Sampai di rumah Alan masih terus memikirkan Angga, sahabatnya itu akan menikah. Kira-kira siapa perempuan yang akan menjadi istrinya, apakah Mai?Seorang gadis yang jadi rebutan Alan dan Angga waktu itu. Ya, Alan dan Angga sangat dekat, melakukan apapun berdua, pergi ke manapun berdua, makan berdua sampai mereka juga menyukai gadis yang sama. Sayangnya Mai pindah setelah lulus SMP. Alan tak pernah tau lagi kabar dari Mai hingga saat ini. Kenangan masa lalu membuat Alan terlelap.

Pagi menjelang, hari ini jadwal Alan libur ke peternakan. Alan akan mengunjungi rumah Angga. Dirinya terlalu penasaran dengan perempuan yang akan jadi istri sahabatnya. Setelah berpamitan dengan Eyang, Alan menghidupkan mesin motor sebelum pergi. Ibunya yang berada di rumah mengundang pertanyaan di hatinya. Alan hanya menatapnya sekilas, setelah itu Alan masuk ke kamar untuk mengambil tas.

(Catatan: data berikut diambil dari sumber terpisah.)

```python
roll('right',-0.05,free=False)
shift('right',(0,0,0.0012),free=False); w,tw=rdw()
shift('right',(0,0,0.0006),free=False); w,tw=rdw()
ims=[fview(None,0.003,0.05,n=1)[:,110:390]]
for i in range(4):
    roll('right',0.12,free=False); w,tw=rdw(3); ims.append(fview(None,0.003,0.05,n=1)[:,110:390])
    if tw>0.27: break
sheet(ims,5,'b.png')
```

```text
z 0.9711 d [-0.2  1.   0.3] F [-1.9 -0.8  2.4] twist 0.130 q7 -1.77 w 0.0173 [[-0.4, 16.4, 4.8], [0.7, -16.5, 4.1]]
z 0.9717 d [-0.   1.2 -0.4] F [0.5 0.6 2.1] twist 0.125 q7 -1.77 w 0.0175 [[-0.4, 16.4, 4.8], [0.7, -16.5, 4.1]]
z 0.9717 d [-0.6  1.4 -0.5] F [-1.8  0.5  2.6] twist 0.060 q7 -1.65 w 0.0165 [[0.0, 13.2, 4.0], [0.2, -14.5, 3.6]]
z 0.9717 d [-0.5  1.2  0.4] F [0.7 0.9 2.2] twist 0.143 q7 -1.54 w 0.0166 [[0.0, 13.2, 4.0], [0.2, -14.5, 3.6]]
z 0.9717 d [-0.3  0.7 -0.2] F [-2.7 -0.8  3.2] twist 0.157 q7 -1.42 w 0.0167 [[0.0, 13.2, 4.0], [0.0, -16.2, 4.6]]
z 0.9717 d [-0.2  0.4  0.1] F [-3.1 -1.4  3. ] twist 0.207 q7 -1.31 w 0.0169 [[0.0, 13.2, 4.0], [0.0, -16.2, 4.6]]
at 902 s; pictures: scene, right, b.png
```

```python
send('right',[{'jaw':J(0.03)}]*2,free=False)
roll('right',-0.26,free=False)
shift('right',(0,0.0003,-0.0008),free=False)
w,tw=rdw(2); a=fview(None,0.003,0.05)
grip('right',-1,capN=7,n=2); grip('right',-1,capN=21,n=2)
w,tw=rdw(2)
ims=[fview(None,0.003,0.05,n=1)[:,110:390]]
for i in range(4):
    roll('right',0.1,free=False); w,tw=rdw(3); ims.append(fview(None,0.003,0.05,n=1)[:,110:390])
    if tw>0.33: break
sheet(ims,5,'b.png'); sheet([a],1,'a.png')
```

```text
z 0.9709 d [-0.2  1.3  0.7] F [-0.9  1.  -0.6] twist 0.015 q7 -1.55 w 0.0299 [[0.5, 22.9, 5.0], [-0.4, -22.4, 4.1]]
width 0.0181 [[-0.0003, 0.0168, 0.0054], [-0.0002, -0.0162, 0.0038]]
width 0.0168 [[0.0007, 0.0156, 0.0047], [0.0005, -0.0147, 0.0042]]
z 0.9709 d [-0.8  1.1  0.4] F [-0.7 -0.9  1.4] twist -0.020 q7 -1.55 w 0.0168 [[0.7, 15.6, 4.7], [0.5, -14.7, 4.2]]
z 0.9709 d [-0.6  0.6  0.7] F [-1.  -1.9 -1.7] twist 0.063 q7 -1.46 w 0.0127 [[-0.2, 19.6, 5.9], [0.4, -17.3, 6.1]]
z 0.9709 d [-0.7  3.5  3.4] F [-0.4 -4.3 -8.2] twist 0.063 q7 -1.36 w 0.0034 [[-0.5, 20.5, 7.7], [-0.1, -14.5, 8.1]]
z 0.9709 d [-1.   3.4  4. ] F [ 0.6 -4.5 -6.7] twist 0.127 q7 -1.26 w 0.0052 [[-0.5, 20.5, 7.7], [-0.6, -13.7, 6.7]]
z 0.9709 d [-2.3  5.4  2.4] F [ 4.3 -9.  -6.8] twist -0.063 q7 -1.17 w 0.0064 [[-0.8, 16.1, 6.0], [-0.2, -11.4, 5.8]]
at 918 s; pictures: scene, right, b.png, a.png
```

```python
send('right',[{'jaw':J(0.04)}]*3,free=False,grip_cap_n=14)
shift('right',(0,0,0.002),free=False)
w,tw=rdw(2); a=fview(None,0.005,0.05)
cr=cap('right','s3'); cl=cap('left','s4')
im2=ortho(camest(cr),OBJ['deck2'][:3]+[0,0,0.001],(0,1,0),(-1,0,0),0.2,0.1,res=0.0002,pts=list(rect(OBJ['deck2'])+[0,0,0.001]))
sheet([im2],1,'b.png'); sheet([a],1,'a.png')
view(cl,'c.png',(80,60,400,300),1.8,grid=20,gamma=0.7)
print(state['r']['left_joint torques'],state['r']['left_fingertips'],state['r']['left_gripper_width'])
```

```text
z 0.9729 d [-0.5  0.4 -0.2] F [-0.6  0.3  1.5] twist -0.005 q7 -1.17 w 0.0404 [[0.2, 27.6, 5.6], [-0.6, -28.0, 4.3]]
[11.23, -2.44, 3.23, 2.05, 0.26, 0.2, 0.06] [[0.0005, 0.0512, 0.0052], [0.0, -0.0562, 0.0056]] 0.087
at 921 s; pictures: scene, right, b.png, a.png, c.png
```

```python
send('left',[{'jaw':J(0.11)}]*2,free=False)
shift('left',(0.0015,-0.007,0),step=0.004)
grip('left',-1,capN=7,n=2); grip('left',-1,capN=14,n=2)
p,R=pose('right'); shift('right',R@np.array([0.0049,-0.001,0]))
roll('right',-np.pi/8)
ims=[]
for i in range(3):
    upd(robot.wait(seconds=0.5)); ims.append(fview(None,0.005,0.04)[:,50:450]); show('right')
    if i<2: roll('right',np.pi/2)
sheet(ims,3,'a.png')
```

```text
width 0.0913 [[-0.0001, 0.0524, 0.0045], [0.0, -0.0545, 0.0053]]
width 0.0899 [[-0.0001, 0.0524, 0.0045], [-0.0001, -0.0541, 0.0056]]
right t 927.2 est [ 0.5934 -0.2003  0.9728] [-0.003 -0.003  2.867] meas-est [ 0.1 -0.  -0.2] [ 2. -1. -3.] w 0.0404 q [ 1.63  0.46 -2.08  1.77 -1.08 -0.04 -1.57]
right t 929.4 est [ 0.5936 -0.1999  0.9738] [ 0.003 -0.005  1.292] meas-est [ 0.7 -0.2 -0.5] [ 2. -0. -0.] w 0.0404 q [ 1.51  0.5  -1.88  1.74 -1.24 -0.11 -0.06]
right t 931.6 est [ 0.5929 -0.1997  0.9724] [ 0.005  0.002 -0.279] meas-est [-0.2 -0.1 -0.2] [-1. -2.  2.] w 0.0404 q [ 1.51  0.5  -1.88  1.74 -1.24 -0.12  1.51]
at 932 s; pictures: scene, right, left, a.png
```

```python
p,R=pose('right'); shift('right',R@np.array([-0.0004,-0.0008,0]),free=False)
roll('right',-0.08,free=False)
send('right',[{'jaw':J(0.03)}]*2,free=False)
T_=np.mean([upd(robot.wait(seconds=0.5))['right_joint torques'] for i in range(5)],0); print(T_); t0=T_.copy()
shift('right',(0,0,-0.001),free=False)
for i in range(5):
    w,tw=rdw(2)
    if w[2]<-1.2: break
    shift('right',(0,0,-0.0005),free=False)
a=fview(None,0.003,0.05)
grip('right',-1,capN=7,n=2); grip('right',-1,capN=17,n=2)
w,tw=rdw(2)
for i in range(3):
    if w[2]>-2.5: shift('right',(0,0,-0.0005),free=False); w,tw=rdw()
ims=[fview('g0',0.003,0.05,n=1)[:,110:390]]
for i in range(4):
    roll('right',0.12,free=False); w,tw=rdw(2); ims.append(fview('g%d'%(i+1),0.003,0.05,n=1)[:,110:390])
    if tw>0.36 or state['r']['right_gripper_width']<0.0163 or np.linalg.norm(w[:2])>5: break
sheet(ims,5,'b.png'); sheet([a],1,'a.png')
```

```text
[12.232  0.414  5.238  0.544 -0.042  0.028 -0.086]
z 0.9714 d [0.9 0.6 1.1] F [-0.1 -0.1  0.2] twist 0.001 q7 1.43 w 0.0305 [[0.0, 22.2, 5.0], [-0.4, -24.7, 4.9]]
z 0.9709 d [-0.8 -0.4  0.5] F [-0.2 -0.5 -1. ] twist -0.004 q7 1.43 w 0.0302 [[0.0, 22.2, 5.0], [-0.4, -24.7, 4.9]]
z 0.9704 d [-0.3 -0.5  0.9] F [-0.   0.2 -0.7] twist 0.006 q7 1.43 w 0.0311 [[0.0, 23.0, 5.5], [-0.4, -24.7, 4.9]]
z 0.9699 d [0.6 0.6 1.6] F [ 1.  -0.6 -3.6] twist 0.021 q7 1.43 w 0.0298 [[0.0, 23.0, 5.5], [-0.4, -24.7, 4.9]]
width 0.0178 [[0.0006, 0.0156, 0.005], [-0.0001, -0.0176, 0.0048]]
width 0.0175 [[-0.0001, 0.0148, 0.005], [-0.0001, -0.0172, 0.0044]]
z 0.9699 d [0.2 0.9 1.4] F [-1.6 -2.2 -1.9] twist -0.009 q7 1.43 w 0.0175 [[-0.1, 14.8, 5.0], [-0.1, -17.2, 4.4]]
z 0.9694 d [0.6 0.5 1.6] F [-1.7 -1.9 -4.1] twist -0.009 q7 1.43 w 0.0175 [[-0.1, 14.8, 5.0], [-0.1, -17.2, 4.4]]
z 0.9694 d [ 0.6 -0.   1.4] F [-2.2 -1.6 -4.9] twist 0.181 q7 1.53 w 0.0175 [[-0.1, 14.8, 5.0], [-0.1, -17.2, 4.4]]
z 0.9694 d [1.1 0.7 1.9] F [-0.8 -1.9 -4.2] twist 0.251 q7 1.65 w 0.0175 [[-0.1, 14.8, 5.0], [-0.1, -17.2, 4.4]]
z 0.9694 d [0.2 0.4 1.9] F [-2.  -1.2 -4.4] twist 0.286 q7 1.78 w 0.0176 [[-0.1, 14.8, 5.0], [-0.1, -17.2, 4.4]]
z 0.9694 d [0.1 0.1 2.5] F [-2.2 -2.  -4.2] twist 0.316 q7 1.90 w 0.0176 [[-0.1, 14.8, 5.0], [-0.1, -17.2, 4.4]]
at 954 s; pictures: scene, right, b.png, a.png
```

"Tumben sekali Ibu di rumah, apa nanti tidak merasa rugi kalau ada pelanggan yang mencarinya di pasar? " batin Alan.

Ibunya Alan, Bu Dewi selalu mementingkan pasarnya daripada apapun. Alan masih ingat waktu Alan masih kecil dan jatuh dari sepeda, dirinya demam tinggi beberapa hari. Ibunya tetap ke pasar setiap hari meski pulangnya lebih awal dari biasanya. Eyang yang selalu ada untuk semua keluh kesahnya waktu itu. Mulai saat itu Alan tak pernah berharap lebih pada perempuan yang telah melahirkannya.

Perjalanan setengah jam mengantar Alan ke rumah bercat putih milik Angga, bangunannya masih sama sedari dulu. Sang pemilik rumah menyambut Alan dengan baik. Dulu sebelum Angga ke Surabaya untuk bekerja, Alan sering menyambangi rumah ini.

"Kenapa kamu tak memberitahu dulu kalau mau ke sini? " tanya Angga setelah mereka cukup lama ngobrol.

"Bagaimana caraku memberitahu, sedangkan nomormu sudah tidak aktif... "

"Iya juga ya, aku harap kamu bisa datang di pernikahanku sepuluh hari lagi, tepatnya hari Sabtu jam satu siang, " pesan Angga.

"Ngomong-ngomong, siapa gadis itu? Apakah Si-Mai atau perempuan lain? " selidik Alan.

"Sepertinya sebentar lagi kau akan tau, dia menuju kemari mau mengajakku pergi. Seharusnya memang kau memberiku kabar kalau mau ke sini. Aku merasa tak enak karena sudah lebih dulu ada janji dengannya. " Angga terlihat kecewa.

"Jangan seperti itu, bukankah waktu kita masih banyak selain hari ini. Lagian sekarang kita sudah saling bertukar nomor.